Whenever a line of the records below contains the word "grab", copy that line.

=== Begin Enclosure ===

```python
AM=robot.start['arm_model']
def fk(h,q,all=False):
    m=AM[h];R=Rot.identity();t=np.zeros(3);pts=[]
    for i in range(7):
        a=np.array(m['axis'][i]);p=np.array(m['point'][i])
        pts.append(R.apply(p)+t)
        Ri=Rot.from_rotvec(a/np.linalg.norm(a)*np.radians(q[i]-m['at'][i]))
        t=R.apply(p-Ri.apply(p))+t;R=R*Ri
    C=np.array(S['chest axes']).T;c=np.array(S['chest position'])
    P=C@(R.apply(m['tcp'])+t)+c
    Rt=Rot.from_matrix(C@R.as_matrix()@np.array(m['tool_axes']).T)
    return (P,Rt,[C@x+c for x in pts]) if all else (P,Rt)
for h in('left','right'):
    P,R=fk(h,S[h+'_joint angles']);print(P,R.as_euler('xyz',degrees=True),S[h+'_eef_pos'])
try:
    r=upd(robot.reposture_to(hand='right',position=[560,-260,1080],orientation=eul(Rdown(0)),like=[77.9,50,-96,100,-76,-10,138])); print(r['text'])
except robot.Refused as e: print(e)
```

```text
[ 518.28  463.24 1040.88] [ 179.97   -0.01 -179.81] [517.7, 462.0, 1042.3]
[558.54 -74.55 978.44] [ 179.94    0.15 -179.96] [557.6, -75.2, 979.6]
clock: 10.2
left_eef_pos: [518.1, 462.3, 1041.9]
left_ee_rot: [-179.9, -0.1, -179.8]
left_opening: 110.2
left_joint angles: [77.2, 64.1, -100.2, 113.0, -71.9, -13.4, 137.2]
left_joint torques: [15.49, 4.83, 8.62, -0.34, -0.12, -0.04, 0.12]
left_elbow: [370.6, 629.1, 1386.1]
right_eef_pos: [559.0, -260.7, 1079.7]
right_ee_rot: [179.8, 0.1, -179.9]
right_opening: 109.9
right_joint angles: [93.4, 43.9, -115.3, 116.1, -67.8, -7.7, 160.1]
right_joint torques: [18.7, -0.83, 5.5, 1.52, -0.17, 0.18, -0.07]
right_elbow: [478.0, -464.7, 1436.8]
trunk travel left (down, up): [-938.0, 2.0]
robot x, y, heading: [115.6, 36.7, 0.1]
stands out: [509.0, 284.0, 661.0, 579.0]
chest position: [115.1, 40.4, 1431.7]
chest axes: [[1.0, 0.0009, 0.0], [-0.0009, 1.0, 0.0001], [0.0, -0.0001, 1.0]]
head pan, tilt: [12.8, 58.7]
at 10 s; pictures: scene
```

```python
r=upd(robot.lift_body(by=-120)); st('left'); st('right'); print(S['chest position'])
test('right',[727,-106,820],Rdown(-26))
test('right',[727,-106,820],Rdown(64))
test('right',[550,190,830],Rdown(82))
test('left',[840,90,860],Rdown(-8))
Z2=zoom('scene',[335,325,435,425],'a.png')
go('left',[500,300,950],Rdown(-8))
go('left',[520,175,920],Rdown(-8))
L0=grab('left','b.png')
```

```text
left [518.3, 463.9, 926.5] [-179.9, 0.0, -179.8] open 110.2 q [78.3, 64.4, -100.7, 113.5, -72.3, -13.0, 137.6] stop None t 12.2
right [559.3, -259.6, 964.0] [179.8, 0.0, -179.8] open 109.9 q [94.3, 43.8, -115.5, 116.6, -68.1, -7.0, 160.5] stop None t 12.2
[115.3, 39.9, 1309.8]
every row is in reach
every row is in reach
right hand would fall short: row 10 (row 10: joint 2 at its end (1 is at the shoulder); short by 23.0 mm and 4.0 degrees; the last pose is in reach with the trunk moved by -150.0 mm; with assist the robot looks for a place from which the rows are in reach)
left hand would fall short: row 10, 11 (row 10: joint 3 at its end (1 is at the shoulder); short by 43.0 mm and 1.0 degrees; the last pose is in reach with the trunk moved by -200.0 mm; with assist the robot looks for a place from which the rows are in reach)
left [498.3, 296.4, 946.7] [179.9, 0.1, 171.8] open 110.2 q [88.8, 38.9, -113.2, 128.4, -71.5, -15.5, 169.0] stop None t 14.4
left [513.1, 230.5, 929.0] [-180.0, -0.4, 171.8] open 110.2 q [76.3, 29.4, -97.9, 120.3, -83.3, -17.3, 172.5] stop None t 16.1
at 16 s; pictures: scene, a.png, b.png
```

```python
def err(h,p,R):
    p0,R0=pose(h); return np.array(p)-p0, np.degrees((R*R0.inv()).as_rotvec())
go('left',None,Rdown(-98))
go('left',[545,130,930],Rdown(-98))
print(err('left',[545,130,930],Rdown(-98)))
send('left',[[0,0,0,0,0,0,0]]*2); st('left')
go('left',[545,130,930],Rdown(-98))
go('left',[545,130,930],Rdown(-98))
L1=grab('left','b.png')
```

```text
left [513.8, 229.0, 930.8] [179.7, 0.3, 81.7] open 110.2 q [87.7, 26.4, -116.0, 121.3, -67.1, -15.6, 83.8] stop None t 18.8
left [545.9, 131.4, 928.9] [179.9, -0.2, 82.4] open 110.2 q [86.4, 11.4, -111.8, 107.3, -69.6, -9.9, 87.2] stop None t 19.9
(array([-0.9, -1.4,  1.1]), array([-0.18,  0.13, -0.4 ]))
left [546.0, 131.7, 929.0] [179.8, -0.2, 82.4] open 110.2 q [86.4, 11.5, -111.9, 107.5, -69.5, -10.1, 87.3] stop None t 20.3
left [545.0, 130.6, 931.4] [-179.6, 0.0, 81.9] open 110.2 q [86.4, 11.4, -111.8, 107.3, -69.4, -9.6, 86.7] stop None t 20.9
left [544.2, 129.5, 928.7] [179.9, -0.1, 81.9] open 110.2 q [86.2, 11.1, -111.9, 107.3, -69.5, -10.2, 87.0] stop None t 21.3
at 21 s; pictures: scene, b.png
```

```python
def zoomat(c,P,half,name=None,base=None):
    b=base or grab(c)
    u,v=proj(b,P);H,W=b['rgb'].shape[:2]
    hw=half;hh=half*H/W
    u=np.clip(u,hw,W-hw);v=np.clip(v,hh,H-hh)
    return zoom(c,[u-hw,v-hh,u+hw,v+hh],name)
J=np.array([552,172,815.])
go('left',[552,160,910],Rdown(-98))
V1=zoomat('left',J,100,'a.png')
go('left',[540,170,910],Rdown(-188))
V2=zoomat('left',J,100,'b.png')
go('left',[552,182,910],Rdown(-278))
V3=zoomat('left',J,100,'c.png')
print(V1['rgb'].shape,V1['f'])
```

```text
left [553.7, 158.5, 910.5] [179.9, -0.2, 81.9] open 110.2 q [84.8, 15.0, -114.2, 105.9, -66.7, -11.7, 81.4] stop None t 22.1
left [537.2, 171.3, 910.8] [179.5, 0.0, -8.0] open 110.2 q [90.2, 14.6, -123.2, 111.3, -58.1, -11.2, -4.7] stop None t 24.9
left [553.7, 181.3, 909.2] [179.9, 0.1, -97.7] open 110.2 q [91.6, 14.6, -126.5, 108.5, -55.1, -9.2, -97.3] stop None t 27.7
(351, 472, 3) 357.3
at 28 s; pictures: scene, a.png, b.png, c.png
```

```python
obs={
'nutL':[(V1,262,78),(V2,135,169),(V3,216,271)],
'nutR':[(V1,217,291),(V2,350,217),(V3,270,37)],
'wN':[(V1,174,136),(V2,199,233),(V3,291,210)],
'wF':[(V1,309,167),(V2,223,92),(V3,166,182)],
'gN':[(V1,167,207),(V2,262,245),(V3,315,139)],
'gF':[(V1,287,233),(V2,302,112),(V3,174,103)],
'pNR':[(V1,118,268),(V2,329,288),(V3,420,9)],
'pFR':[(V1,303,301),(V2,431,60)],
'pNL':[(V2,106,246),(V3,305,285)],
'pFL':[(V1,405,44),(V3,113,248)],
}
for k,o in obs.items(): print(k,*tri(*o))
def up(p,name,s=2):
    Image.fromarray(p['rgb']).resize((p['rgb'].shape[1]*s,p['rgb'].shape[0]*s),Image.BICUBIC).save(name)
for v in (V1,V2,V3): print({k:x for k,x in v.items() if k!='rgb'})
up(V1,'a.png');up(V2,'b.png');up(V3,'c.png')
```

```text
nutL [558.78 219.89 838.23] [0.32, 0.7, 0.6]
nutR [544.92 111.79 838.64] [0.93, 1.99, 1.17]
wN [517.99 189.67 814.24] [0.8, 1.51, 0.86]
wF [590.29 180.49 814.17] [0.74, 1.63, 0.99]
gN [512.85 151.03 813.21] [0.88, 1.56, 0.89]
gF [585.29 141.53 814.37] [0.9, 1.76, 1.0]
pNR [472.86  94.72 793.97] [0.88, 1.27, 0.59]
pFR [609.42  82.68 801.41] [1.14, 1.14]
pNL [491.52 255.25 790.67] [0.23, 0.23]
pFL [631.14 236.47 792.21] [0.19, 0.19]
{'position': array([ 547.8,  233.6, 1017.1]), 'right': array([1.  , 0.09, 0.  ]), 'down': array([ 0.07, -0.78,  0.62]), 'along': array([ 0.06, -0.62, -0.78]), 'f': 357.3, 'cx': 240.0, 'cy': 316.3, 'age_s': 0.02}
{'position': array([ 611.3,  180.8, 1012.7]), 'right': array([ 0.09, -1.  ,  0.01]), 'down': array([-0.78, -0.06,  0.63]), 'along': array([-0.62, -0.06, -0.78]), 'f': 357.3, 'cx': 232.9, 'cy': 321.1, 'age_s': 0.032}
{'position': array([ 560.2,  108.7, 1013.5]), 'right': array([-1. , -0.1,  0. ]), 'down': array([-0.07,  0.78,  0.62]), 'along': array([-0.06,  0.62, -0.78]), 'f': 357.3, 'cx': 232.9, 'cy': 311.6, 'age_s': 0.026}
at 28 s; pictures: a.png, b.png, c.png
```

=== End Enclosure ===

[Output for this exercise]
L0=grab('left','b.png')
L1=grab('left','b.png')
    b=base or grab(c)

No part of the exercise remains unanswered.